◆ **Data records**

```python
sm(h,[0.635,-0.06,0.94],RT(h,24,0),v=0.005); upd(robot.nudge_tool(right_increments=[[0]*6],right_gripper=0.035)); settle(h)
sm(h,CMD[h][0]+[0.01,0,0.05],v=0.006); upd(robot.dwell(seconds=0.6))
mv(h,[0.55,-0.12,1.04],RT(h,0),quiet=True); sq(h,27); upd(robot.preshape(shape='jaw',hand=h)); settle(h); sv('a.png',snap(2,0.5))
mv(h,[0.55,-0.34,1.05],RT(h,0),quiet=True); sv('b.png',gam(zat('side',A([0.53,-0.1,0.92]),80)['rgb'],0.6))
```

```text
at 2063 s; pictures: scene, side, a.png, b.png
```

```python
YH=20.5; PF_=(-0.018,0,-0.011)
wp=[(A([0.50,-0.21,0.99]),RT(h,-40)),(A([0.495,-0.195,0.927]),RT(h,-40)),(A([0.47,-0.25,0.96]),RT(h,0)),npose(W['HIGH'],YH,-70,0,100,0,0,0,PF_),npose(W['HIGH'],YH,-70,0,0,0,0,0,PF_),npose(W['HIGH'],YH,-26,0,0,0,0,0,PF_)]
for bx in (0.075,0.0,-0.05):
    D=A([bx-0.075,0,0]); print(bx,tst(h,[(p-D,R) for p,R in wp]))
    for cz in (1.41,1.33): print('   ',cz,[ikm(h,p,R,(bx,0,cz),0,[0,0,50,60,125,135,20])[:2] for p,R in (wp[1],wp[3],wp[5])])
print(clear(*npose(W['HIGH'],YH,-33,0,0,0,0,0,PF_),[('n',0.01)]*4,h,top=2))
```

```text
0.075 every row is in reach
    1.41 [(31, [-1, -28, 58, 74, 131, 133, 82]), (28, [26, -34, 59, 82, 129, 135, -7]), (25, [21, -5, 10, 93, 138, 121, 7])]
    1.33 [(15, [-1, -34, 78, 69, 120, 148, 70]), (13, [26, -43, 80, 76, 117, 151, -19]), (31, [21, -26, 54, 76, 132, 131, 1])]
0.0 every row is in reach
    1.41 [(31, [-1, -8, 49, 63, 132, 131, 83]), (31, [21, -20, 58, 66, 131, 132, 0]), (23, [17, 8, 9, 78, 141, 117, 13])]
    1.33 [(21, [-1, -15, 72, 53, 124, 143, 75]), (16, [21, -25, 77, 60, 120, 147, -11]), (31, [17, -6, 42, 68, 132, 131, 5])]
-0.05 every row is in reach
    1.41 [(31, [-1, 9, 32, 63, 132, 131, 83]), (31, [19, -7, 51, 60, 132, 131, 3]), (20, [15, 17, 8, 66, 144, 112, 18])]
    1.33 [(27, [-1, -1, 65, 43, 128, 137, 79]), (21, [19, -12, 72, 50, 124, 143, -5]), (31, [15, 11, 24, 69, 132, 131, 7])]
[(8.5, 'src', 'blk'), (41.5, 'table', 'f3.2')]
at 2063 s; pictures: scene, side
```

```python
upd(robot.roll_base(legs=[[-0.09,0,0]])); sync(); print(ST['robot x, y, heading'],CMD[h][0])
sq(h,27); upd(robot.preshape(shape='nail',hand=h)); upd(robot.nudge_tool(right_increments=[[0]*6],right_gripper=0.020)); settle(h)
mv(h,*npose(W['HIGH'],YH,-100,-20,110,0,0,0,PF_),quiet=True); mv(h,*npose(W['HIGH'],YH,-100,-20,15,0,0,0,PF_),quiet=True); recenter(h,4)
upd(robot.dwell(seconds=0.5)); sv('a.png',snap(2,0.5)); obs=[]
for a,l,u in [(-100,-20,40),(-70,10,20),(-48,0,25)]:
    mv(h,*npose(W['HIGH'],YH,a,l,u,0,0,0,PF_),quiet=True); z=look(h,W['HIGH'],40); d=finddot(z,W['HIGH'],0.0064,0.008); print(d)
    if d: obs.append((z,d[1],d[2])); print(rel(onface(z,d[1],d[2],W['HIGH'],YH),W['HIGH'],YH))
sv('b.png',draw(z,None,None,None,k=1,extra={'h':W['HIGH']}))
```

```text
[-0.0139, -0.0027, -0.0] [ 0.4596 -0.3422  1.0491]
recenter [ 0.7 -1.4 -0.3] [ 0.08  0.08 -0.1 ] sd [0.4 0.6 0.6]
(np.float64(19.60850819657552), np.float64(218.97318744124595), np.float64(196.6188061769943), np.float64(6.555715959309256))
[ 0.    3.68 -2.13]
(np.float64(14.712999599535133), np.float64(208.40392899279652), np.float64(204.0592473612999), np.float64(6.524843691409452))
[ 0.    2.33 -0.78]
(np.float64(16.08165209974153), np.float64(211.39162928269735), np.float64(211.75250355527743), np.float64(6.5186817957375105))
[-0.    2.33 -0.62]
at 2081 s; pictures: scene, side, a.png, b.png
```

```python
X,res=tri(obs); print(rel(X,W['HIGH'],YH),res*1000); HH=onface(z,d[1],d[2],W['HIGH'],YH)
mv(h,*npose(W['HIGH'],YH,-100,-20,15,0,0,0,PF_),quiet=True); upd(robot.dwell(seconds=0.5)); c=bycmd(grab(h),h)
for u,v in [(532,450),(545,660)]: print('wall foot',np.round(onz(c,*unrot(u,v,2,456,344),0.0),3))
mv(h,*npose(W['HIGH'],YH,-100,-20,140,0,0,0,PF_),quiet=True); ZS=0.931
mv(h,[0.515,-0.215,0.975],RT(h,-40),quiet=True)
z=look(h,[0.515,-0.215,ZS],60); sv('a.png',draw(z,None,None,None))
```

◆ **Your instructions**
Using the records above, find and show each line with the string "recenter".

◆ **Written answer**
mv(h,*npose(W['HIGH'],YH,-100,-20,110,0,0,0,PF_),quiet=True); mv(h,*npose(W['HIGH'],YH,-100,-20,15,0,0,0,PF_),quiet=True); recenter(h,4)
recenter [ 0.7 -1.4 -0.3] [ 0.08  0.08 -0.1 ] sd [0.4 0.6 0.6]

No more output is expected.